Abstract
Drug repositioning is a method of systematically identifying potential molecular targets that known drugs may act on. Compared with traditional methods, drug repositioning has been extensively studied due to the development of multi-omics technology and system biology methods. Because of its biological network properties, it is possible to apply machine learning related algorithms for prediction. Based on various heterogeneous network model, this paper proposes a method named THNCDF for predicting drug–target interactions. Various heterogeneous networks are integrated to build a tripartite network, and similarity calculation methods are used to obtain similarity matrix. Then, the cascade deep forest method is used to make prediction. Results indicate that THNCDF outperforms the previously reported methods based on the 10-fold cross-validation on the benchmark data sets proposed by Y. Yamanishi.
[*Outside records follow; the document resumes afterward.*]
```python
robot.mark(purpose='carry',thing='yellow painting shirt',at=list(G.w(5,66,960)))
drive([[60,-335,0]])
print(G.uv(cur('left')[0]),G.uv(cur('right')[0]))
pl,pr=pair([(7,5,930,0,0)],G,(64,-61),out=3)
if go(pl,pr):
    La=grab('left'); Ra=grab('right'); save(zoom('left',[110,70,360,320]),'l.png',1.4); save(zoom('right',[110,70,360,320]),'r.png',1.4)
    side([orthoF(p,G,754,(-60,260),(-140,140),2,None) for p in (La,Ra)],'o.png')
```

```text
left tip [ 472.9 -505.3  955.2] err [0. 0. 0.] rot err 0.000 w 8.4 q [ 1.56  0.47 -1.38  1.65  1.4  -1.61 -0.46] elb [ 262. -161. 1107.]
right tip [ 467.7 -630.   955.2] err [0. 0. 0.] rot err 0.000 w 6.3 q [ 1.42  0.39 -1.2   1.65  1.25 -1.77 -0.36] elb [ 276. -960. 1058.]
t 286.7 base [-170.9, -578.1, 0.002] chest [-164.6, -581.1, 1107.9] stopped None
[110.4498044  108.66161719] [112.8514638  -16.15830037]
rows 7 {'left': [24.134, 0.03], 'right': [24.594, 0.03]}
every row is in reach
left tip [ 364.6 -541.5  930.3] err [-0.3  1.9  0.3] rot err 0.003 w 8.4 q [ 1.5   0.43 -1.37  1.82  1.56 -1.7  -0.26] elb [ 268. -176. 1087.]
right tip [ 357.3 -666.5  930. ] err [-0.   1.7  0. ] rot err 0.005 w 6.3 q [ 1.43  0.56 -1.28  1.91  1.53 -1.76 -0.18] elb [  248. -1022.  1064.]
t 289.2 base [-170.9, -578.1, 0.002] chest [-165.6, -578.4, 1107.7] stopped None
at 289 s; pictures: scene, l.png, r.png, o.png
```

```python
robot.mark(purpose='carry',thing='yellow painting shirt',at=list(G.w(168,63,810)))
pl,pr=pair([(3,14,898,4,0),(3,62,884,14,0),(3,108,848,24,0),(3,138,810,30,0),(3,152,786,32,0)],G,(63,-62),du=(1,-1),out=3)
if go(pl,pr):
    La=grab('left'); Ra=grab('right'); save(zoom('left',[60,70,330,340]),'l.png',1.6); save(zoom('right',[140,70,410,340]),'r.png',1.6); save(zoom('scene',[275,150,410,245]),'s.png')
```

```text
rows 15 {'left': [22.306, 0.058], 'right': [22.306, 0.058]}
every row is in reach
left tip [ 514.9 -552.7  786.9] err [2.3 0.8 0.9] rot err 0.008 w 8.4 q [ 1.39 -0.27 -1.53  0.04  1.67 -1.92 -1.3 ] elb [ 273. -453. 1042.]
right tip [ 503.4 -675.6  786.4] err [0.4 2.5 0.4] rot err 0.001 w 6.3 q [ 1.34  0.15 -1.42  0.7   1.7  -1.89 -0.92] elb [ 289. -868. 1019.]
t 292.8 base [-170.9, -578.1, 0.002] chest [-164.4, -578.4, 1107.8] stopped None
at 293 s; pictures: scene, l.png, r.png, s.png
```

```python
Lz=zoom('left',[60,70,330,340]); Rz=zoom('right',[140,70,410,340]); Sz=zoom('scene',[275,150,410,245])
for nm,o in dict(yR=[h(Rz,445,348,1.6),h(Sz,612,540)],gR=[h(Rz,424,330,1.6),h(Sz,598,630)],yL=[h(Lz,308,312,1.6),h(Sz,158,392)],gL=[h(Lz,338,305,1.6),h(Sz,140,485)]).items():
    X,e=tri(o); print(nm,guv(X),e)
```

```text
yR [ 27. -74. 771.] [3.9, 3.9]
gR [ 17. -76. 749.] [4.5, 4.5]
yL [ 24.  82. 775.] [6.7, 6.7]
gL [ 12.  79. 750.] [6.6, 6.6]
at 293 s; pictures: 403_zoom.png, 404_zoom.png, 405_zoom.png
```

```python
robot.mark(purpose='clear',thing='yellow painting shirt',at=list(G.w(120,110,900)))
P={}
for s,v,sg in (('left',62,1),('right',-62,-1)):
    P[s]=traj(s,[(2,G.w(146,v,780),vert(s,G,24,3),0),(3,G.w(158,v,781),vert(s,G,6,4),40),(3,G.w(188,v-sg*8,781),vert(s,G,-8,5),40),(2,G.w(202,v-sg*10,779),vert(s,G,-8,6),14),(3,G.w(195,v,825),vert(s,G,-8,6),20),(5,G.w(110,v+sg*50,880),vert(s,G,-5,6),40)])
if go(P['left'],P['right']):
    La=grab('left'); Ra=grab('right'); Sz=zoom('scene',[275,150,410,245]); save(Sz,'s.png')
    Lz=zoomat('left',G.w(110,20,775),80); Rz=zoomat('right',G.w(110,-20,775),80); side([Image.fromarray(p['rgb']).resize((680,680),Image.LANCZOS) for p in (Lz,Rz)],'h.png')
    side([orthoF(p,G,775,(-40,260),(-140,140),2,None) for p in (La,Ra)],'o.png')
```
The area under Precision Recall curve (AUPR) value on the Enzyme, GPCR, Ion Channel, and Nuclear Receptor data sets is 0.988, 0.980, 0.938, and 0.906 separately. The experimental results well illustrate the feasibility of this method.
Highlights
In the past few decades, investment in drug research and development has grown rapidly, but most drugs have failed in the first phase of clinical trials
The main contributions of this paper are summarized as follows: We study various calculation methods based on the tripartite heterogeneous network, and adopt the Gaussian kernel between each layer, and the Tanimoto’s coefficient is used in the drug layer to calculate the chemical structure similarity matrix
In order to evaluate the performance of our method, we mainly introduce drug–target interaction (DTI) prediction results compared with baseline methods on the benchmark data sets that are proposed by Y
Summary
In the past few decades, investment in drug research and development has grown rapidly, but most drugs have failed in the first phase of clinical trials. It normally costs billions of dollars and consumes 10 years for any drug to be put on the market completely (Roessler et al, 2021). Drug repositioning has a wide prospect and provides evidence for further drug discovery, whose purpose is to determine potential therapeutic targets for existing drugs, thereby saving time and minimizing risks of conventional drug development (Stein et al, 2021). Despite that potential drug indications can be directly detected by target or cell screening of thousands of drugs in synthetic databases, there are still hurdles to massively relocate drugs owing to the needs of collecting existing drugs, specialized equipment, and screening tests (Turanli et al, 2018)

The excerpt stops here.